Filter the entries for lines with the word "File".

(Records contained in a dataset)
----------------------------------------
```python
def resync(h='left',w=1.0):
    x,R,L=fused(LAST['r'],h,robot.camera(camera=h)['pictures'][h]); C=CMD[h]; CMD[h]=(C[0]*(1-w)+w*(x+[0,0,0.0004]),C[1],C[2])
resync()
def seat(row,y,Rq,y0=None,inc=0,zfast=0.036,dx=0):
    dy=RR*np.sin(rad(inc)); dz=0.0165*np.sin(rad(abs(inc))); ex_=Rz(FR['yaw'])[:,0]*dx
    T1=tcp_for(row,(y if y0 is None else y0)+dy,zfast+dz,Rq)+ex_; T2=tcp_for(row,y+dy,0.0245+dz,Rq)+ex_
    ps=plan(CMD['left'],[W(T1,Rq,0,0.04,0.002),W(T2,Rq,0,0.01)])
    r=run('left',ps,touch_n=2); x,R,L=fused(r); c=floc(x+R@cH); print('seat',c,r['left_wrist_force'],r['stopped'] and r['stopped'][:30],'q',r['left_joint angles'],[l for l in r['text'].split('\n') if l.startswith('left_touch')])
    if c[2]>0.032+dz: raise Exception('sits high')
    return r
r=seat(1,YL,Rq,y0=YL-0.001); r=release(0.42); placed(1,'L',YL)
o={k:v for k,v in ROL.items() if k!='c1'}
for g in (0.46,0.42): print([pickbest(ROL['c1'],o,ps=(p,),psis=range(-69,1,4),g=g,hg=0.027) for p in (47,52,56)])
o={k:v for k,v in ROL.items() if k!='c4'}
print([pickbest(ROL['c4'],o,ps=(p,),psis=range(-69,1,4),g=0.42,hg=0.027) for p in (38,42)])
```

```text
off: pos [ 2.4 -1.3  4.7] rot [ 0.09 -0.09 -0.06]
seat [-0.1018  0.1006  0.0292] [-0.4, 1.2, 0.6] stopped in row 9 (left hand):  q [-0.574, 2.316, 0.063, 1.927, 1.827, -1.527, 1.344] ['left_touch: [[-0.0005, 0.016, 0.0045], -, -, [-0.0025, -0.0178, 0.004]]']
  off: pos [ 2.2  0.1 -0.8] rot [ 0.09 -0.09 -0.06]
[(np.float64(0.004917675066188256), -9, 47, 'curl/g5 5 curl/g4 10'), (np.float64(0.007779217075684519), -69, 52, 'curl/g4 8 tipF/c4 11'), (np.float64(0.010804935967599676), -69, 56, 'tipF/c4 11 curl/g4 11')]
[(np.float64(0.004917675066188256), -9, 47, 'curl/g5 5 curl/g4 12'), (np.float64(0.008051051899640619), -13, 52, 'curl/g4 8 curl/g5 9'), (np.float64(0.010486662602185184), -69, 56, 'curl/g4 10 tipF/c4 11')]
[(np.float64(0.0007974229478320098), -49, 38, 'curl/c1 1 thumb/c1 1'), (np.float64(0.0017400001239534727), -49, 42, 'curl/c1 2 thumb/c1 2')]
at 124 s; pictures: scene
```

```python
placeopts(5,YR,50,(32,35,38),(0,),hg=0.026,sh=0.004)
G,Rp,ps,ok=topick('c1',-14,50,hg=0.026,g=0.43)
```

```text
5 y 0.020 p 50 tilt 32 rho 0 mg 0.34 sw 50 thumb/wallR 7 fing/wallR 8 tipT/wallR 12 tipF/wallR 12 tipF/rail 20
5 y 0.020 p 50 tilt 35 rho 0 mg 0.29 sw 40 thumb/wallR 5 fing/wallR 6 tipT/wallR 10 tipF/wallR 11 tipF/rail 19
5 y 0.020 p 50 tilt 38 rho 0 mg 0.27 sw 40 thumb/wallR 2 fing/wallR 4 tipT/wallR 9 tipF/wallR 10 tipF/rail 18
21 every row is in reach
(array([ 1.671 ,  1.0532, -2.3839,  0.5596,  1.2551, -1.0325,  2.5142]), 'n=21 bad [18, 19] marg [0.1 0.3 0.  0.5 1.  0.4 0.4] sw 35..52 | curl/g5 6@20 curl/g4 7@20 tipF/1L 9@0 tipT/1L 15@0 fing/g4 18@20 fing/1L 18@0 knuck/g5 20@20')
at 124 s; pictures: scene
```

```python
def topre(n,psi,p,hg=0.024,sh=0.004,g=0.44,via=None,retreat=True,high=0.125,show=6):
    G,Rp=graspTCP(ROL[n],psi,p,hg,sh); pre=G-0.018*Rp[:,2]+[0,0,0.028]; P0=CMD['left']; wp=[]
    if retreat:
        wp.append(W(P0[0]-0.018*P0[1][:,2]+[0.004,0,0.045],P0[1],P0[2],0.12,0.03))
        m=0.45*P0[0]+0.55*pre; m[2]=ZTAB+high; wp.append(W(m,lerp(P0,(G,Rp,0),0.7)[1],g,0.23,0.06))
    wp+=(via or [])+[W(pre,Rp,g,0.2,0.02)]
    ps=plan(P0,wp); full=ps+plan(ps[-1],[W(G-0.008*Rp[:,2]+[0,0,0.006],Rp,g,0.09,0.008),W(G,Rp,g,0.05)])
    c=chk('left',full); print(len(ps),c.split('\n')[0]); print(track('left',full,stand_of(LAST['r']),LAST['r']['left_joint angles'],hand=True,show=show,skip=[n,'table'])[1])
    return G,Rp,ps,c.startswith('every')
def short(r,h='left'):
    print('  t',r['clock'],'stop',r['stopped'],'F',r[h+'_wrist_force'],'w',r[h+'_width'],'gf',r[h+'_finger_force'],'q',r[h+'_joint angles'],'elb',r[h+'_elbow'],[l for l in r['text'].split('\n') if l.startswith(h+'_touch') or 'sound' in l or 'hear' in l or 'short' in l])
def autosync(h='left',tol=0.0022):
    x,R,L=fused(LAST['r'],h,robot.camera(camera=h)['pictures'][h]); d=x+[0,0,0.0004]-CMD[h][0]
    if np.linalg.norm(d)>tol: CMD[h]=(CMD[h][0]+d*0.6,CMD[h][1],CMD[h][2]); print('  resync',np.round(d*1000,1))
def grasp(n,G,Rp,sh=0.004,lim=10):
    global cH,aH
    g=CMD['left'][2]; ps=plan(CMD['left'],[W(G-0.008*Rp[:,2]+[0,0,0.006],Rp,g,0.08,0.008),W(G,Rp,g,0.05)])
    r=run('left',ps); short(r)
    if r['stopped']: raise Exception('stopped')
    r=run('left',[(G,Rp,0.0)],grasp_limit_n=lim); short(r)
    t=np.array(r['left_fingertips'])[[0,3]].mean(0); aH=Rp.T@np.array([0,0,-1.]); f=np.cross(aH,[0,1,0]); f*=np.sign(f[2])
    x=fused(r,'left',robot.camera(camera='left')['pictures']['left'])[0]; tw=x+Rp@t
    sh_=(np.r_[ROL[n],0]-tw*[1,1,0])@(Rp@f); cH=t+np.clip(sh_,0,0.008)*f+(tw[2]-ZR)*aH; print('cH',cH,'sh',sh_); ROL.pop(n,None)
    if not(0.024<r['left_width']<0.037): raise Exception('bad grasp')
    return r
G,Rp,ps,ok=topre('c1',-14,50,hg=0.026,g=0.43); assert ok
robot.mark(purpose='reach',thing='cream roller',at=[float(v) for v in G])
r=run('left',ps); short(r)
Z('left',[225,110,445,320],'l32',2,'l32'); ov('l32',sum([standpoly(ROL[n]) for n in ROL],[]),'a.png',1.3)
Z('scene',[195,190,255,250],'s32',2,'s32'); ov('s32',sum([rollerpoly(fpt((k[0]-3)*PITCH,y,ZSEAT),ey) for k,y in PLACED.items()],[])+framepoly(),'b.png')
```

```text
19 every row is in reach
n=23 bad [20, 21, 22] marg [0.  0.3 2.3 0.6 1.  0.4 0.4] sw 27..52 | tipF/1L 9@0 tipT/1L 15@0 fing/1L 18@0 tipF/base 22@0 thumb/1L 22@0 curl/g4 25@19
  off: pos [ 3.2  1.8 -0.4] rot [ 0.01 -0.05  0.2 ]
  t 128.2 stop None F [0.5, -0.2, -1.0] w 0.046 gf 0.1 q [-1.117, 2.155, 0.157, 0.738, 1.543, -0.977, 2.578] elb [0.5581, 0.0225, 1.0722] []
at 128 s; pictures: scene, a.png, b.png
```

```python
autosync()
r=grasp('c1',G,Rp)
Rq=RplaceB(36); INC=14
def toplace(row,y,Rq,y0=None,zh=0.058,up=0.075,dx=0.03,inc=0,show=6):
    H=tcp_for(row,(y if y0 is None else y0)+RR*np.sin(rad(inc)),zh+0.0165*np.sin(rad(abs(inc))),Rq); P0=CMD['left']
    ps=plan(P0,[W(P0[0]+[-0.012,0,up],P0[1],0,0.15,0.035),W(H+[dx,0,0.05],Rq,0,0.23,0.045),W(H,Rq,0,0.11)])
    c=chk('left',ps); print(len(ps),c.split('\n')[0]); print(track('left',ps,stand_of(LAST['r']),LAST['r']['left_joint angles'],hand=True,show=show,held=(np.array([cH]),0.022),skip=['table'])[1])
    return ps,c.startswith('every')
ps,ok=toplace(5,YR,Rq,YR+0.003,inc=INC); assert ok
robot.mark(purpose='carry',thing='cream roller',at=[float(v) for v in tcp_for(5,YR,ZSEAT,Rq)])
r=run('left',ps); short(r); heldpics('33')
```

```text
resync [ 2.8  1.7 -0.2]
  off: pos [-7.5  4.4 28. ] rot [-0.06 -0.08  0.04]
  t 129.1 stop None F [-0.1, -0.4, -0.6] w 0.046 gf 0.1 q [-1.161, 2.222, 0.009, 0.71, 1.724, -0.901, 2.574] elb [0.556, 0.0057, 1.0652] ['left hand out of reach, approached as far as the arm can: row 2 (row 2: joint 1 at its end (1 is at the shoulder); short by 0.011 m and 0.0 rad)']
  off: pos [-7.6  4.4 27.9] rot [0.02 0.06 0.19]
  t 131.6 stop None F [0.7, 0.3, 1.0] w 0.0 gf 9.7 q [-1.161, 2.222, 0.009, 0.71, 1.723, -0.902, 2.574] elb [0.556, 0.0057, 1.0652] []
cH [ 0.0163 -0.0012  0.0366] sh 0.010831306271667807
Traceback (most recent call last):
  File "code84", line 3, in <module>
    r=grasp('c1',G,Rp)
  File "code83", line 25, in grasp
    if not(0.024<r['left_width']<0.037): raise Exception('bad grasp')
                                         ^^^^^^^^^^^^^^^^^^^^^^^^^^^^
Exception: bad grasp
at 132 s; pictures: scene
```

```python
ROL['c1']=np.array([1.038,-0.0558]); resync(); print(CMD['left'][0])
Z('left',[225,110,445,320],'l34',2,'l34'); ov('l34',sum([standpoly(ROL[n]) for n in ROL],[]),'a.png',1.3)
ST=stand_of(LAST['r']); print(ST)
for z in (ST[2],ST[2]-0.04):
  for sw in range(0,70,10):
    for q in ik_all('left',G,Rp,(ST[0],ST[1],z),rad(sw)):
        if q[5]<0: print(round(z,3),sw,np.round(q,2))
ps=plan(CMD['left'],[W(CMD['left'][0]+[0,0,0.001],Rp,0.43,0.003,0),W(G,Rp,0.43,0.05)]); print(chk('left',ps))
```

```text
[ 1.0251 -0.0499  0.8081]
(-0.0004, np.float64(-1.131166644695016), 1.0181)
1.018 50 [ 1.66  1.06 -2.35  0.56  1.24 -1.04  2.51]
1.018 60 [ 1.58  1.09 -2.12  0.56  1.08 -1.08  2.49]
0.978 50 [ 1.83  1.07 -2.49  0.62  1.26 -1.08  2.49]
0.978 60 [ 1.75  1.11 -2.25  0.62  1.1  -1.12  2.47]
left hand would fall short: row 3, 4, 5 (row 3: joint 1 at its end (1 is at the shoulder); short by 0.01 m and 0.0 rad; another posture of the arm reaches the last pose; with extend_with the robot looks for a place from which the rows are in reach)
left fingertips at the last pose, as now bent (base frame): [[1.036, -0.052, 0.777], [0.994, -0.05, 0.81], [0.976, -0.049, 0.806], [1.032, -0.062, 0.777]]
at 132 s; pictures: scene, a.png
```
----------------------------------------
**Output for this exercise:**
  File "code84", line 3, in <module>
  File "code83", line 25, in grasp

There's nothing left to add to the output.